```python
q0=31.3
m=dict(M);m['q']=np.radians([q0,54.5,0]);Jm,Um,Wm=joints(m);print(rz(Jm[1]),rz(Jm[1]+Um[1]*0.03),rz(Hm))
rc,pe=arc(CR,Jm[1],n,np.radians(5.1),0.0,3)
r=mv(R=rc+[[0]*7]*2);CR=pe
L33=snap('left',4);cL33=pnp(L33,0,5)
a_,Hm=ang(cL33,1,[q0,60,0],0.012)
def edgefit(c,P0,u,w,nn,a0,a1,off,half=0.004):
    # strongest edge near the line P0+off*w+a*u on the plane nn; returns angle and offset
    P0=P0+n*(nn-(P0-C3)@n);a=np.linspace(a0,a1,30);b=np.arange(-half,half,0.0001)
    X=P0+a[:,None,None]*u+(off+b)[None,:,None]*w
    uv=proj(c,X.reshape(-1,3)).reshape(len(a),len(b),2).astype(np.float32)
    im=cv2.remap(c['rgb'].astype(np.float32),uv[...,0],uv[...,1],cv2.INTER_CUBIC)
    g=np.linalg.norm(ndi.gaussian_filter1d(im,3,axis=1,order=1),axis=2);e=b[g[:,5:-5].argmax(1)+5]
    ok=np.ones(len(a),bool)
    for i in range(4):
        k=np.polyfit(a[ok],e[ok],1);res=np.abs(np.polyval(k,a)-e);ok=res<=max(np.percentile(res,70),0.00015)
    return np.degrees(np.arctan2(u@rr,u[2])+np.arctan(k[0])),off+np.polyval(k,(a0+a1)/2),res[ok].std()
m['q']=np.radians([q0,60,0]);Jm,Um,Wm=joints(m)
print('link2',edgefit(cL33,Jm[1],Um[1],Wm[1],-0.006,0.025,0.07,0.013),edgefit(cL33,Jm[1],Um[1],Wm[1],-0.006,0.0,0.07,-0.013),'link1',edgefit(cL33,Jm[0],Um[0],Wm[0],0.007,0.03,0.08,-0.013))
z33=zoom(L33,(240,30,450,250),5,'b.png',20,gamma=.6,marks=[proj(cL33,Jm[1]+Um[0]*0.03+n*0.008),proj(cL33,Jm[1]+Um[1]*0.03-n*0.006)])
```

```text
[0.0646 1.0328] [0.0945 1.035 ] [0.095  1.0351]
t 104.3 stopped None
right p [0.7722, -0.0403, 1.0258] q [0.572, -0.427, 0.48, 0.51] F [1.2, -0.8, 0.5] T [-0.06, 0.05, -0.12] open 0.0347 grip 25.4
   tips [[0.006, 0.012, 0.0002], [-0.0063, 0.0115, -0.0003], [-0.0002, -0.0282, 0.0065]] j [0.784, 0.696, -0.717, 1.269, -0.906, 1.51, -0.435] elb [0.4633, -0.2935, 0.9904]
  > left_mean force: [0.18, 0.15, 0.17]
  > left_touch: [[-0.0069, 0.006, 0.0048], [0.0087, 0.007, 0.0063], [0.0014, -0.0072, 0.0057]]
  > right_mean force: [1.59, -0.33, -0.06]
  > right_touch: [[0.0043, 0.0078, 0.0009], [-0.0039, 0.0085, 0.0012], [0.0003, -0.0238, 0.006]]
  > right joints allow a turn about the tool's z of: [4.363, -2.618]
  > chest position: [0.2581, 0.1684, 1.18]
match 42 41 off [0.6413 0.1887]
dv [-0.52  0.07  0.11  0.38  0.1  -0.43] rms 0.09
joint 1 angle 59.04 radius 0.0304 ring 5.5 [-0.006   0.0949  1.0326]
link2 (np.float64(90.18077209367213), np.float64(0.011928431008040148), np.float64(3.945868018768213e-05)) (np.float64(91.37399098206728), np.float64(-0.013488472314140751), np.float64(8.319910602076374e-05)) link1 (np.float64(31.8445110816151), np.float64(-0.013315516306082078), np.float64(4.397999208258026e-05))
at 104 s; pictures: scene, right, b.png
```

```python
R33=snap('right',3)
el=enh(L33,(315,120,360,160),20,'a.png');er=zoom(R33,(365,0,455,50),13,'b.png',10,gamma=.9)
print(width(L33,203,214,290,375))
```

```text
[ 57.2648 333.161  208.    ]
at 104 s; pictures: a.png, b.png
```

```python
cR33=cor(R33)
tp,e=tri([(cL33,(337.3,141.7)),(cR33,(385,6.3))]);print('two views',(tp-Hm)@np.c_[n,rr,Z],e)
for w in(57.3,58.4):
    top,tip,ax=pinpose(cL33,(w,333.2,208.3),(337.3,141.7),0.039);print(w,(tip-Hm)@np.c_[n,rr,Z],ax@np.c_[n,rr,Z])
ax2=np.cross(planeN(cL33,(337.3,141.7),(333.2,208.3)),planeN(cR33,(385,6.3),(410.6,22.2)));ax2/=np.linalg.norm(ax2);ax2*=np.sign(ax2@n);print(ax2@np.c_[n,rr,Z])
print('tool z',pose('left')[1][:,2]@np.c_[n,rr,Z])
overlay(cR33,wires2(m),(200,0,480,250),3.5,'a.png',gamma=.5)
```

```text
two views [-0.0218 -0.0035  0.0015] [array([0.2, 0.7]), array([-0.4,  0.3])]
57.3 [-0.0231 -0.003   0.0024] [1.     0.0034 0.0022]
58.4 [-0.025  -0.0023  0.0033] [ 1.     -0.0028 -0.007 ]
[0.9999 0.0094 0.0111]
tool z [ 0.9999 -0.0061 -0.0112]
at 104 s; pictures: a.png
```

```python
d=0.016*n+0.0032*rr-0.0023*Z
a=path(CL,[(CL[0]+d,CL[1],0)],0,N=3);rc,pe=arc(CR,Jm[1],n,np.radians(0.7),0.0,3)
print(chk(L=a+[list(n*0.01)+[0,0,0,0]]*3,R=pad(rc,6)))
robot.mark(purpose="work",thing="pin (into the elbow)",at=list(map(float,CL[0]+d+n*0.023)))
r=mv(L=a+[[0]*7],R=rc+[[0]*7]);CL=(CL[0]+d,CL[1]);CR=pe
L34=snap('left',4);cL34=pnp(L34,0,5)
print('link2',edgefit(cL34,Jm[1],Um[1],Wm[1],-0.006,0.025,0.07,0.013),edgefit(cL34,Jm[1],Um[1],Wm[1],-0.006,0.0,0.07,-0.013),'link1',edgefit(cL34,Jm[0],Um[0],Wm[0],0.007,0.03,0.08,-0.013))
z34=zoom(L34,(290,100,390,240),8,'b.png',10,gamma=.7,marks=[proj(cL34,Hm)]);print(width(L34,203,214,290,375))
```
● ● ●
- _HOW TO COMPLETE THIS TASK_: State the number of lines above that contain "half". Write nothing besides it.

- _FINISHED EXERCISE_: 2